Howard Marks put it nicely when he said that, rather than worrying about share price volatility, ‘The possibility of permanent loss is the risk I worry about… and every practical investor I know worries about.’ So it might be obvious that you need to consider debt, when you think about how risky any given stock is, because too much debt can sink a company. As with many other companies ShockWave Medical, Inc. (NASDAQ:SWAV) makes use of debt. But is this debt a concern to shareholders?
When Is Debt A Problem?
Debt is a tool to help businesses grow, but if a business is incapable of paying off its lenders, then it exists at their mercy. If things get really bad, the lenders can take control of the business. However, a more usual (but still expensive) situation is where a company must dilute shareholders at a cheap share price simply to get debt under control. Of course, the upside of debt is that it often represents cheap capital, especially when it replaces dilution in a company with the ability to reinvest at high rates of return. When we examine debt levels, we first consider both cash and debt levels, together.

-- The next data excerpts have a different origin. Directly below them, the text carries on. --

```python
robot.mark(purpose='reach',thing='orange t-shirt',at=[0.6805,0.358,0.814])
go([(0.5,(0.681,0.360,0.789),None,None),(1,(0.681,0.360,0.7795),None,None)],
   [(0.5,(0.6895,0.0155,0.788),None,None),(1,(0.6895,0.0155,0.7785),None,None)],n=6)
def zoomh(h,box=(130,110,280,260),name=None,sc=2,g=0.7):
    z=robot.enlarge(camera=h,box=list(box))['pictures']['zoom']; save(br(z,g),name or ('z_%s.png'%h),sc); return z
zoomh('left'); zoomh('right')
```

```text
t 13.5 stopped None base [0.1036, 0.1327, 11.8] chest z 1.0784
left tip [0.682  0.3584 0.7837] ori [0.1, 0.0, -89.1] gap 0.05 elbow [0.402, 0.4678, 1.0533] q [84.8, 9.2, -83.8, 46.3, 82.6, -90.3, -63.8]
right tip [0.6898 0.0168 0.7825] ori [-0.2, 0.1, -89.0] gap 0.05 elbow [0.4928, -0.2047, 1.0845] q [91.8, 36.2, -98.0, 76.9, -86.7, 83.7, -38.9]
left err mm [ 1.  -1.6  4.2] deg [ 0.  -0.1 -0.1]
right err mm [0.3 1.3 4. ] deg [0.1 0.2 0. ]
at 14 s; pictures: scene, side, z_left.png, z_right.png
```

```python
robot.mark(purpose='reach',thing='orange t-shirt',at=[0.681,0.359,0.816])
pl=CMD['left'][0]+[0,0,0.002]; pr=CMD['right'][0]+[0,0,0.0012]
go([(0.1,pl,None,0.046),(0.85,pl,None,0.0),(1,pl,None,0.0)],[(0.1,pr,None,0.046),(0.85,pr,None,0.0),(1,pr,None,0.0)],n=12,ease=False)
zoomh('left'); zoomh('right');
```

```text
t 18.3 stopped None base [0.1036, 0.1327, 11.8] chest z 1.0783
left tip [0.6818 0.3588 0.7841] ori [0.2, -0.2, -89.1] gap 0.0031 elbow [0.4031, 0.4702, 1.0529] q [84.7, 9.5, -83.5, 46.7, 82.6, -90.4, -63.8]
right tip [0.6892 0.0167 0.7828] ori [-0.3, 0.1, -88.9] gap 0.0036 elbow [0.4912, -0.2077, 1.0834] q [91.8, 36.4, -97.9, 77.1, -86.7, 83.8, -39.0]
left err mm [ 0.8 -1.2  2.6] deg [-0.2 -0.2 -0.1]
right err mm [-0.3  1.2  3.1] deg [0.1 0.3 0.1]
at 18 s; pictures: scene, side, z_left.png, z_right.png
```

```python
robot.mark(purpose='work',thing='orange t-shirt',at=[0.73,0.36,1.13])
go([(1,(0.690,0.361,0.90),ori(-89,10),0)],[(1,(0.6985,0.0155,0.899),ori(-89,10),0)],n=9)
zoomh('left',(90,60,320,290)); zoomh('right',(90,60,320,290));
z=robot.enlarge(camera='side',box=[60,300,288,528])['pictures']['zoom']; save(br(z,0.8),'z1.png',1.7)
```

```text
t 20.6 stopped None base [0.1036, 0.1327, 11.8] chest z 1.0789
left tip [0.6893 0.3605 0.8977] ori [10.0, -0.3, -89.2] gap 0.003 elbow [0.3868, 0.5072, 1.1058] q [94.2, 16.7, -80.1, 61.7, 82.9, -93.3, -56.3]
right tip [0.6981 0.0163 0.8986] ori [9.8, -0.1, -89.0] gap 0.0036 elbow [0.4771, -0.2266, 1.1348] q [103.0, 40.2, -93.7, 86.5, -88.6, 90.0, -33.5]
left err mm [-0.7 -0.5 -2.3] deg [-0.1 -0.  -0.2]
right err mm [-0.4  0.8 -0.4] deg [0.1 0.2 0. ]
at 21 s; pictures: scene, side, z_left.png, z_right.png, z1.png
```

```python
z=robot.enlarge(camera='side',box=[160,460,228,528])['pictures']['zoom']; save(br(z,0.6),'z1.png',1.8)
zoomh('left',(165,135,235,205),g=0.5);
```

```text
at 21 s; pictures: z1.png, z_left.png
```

What Is ShockWave Medical’s Debt?
The chart below, which you can click on for greater detail, shows that ShockWave Medical had US$17.1m in debt in December 2021; about the same as the year before. However, its balance sheet shows it holds US$201.0m in cash, so it actually has US$183.9m net cash.
How Healthy Is ShockWave Medical’s Balance Sheet?
We can see from the most recent balance sheet that ShockWave Medical had liabilities of US$51.6m falling due within a year, and liabilities of US$52.2m due beyond that. Offsetting these obligations, it had cash of US$201.0m as well as receivables valued at US$37.4m due within 12 months. So it actually has US$134.6m more liquid assets than total liabilities.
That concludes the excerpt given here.